LINGGA, KEPRI (CNK) – Dalam melancarkan ambisi penguasaan dan atau kepemilikan lahan di beberapa wilayah desa untuk memenuhi kebutuhan perluasan lahan perkebunan kelapa sawit. Pihak perusahaan perkebunan kelapa sawit Singkep Payung Perkasa (SPP) gunakan kekuasaan melalui perpanjangan tangan pihak aparatur penegak hukum dengan cara melakukan intimidasi.
Persoalan tersebut disampaikan ketua Dewan Pimpinan Daerah (DPD) Lembaga Swadaya Masyarakat (LSM) KPK-RI Provinsi Riau Encik Taupik kepada awak media saat dikonfirmasi terkait pemberitaan atas dugaan telah terjadi pelepasan lahan oleh desa marok tua kepada pihak perusahaan perkebunan kelapa sawit singkep payung perkasa seluas lebih kurang 500 hektare.
“Berdasarkan informasi yang disampaikan oleh warga desa marok tua kepada saya, bahwasanya baru-baru ini kades marok tua, kecamatan singkep barat melepaskan lahan kawasan hutan nya sebanyak lebih kurang 500 hektare. Atas lahan tersebut pihak desa, khususnya dalam hal ini adalah pak kades Nurdin yang bertindak langsung melakukan pelepasan lahan”, ujar Encik Taupik.

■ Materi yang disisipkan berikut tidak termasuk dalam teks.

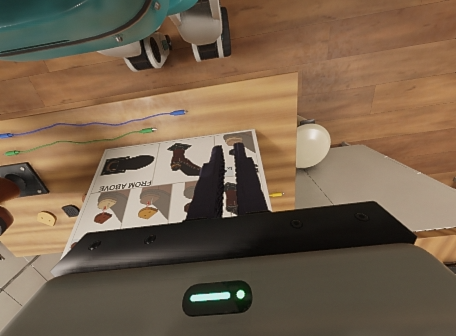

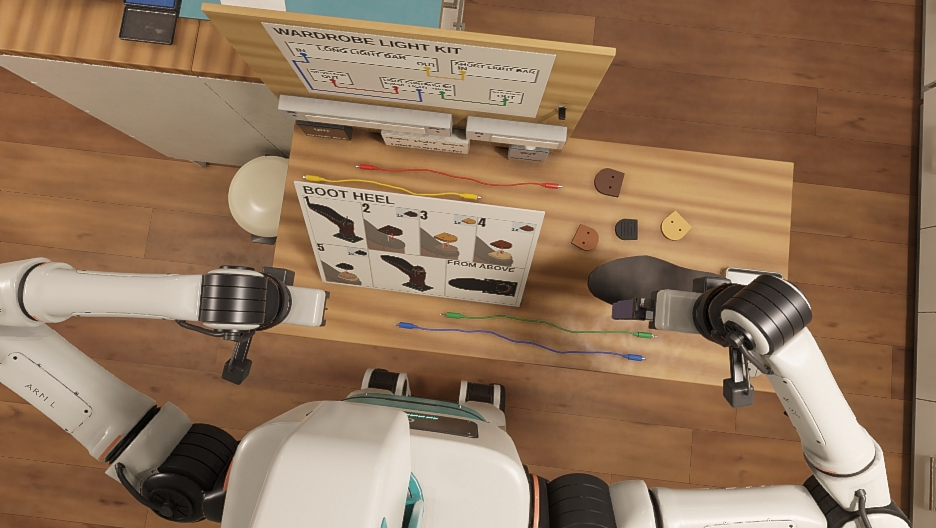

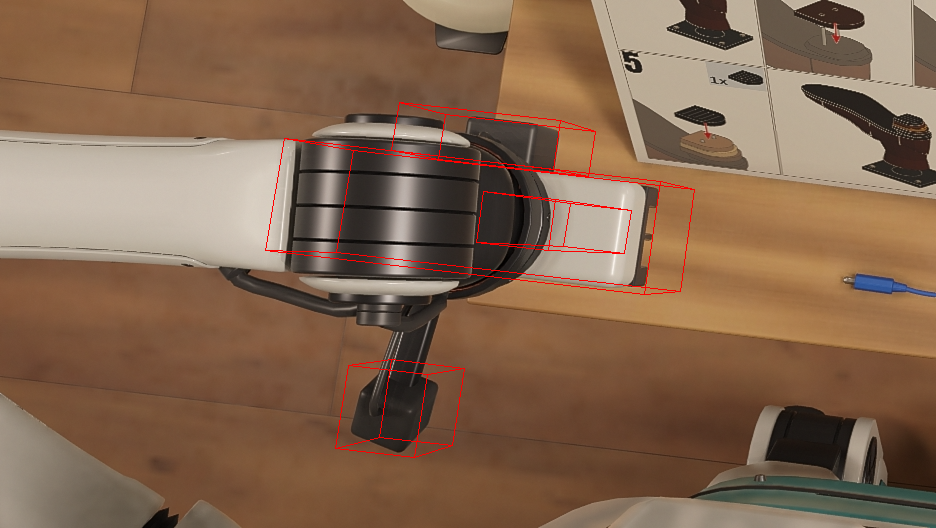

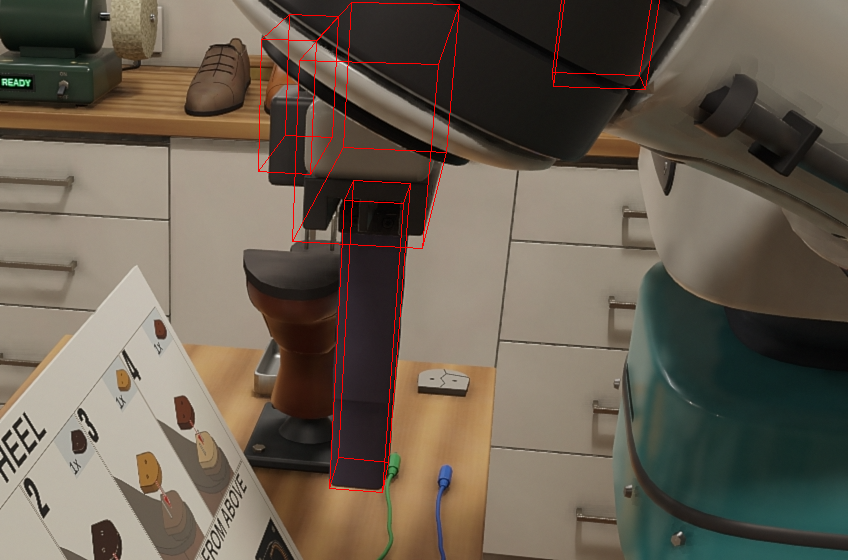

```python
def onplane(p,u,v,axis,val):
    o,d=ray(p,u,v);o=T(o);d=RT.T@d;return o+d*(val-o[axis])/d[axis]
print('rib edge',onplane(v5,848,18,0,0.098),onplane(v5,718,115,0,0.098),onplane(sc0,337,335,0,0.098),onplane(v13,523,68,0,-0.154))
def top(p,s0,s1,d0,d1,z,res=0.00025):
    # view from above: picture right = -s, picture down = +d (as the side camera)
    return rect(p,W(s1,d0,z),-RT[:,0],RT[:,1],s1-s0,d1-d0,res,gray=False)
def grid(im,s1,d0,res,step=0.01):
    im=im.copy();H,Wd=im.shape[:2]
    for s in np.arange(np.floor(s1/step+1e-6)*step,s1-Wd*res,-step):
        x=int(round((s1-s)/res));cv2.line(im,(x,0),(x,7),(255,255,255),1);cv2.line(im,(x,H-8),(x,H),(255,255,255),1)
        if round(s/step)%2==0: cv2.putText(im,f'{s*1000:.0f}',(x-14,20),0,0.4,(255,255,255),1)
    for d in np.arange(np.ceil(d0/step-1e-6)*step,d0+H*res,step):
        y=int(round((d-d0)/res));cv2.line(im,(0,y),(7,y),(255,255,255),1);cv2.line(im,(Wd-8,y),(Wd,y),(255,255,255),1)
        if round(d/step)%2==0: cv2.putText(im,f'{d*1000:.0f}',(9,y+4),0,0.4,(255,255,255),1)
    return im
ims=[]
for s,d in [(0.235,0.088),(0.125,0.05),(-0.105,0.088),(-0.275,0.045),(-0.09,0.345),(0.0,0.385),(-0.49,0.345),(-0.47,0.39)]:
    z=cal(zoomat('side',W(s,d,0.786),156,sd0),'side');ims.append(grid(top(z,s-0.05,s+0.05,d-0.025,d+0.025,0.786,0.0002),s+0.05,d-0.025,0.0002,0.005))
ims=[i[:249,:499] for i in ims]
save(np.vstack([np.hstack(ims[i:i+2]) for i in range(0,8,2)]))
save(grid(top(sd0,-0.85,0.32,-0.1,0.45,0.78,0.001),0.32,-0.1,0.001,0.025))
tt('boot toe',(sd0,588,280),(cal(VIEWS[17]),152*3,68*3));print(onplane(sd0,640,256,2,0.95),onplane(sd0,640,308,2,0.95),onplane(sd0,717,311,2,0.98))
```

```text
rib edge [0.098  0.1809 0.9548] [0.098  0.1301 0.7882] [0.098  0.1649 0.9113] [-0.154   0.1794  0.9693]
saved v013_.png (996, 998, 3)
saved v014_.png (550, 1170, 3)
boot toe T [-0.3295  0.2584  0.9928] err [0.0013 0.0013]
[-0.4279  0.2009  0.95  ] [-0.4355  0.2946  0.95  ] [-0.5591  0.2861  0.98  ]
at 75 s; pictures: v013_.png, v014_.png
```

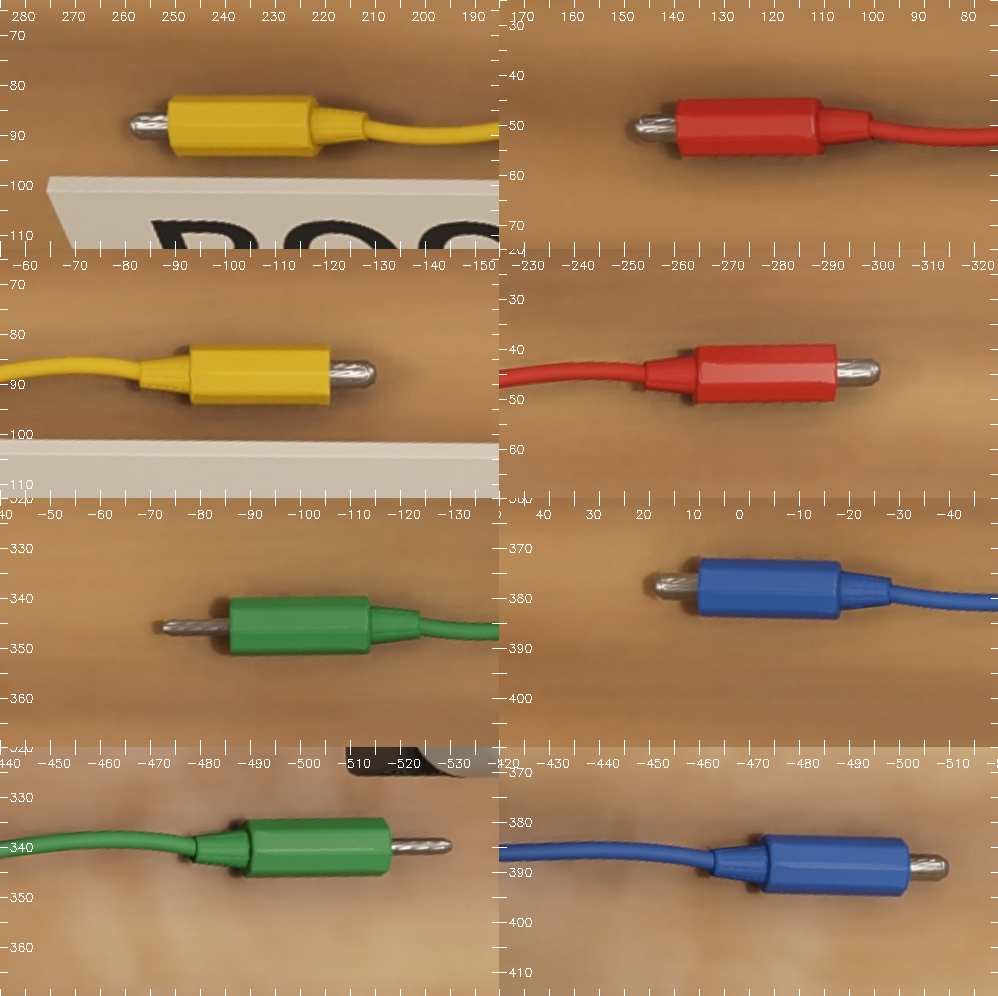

Tidak hanya itu Encik Taupik juga menjelaskan, untuk administrasi pembuatan surat atas lahan sejumlah lebih 500 hektare tersebut di kerjakan oleh eks sekdes marok tua (ad_red), bertempat di prima ine hotel, kecamatan singkep.
Mirisnya, (Encik Taupik_red) surat lahan yang dibuat tersebut tidak sepenuhnya atas nama seluruh warga masyarakat desa marok tua, namun berdasarkan informasi dari warga masyarakat desa marok tua juga bahwa surat lahan tersebut di atas namakan hanya sebagian warga masyarakat saja”, ungkapnya.
Encik Taupik menambahkan, tidak hanya lahan kawasan hutan desa marok tua saja, ada juga lahan hutan di kawasan desa marok kecil, kecamatan singkep selatan, dan kawasan hutan desa kuala raya, kecamatan singkep barat. Semua dilakukan dengan cara menggunakan perpanjangan tangan pihak aparatur penegak hukum.
“Sungguh luar biasa kuat nya aktor dibelakang mereka, sehingga perusahaan perkebunan sawit Singkep Payung Perkasa (SPP) ini, demi menguasai dan atau mendapatkan perluasan kepemilikan lahan perkebunan sawit mereka, sanggup melakukan segala cara sekalipun harus dengan menempatkan pihak aparatur penegak hukum sebagai sumber kekuatan mereka di bagian terdepan, dengan mengenyampingkan hak dan kebebasan warga masyarakat tempatan, untuk kepentingan perusahaan nya.
“Ini baru permulaan dalam penguasaan lahan, pihak perusahaan perkebunan kelapa sawit (SPP_red), sudah menunjukkan itikad mereka membatasi hak kebebasan warga masyarakat. Apalagi kedepannya nanti bagaimana perlakuan mereka, sekarang saja sudah tampak jelas mereka mengedepankan kepentingan dengan cara melakukan penindasan hak, menggunakan tangan besi”, ungkap Encek Taupik.
Hingga berita ini ditayangkan, redaksional cahayanewskepri.com belum bisa menghubungi baik pihak aparatur desa marok tua, pihak perusahaan singkep payung perkasa, maupun pihak aparatur penegak hukum yang disebut-sebut.
Kami pihak redaksional cahayanewskepri.com selalu membuka ruang hak jawab kepada pihak-pihak yang merasa dirugikan, guna menjaga perimbangan pemberitaan yang di publikasikan.